No I mean you’re the voice for the protagonist, the game reacts to what you say (or type if you prefer). And we’re all different in what we prefer!

ninjan,

Yes and no, what they did is they used keywords and synonym lists but they were extremely basic and you needed to build a mental model of how dialogue “works” that fit the developers. Hardly ideal. But with LLMs and NLP and some clever programming making NPCs that react convincingly to your typed in questions / interactions isn’t far off.

ninjan,

They can’t handle a long conversation, that’s the problem. But no RPG I’ve ever played has very long conversations, especially not on one topic. The flow is generally opener -> pick a topic -> follow up questions (a few different that all land you back on the same “step”) -> conversation ender / go back to pick topic. Total sentences about one topic is generally no more than 10. And from the LLM standpoint it’d suffice if we kept the topic as one, joined, conversation and every distinct topic as their own instances. Thus we wouldn’t have time to dig to deep before the conversation ends and functionally resets.

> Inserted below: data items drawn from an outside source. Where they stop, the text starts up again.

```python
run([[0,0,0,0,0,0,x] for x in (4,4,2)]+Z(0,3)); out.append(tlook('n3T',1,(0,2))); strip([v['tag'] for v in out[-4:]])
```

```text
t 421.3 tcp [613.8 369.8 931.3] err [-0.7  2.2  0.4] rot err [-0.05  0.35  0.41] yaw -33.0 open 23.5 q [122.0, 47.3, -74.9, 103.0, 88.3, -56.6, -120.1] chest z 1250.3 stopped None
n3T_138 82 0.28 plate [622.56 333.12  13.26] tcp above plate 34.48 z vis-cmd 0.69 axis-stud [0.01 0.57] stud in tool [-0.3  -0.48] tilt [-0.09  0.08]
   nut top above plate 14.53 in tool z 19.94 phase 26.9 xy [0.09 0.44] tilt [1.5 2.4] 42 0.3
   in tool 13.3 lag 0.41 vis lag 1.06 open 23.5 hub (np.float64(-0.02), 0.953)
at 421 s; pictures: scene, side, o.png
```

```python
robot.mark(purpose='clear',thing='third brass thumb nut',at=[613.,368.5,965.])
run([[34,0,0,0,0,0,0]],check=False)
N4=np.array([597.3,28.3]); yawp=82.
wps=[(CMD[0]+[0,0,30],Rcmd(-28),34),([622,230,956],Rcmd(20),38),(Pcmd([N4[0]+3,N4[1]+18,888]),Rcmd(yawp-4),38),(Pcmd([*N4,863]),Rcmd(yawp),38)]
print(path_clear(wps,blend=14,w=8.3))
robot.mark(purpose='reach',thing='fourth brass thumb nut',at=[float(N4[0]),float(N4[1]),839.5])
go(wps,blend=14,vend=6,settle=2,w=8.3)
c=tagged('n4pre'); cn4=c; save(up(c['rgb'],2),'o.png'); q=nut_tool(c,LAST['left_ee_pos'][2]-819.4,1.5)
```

But that, AI generated dynamic responses, wasn’t really what I meant. I more meant using player input in a dynamic fashion instead of selecting pre-baked sentences that your PC “says” without their own voice. So the flow would be that you typed or said “Hello there, can you tell me about the night the dragon attacked?” The AI would then interpret that text and match it to which Voice Actor recorded statement that best fit. So you’d get something like “Oh it was terrifying, the dragon burned down the church!” You’d get the same statement if you ask “whatever happened to that church over there?”

You’d also need recorded statements for rude remarks, aggression, that they don’t know (possibly with pointers towards NPC with more information) etc.

So you’re only replacing the dialog selector, not Voice Actors and you’re not voicing the protagonist.

ninjan,

Very much agree, it’s been an insane year for games!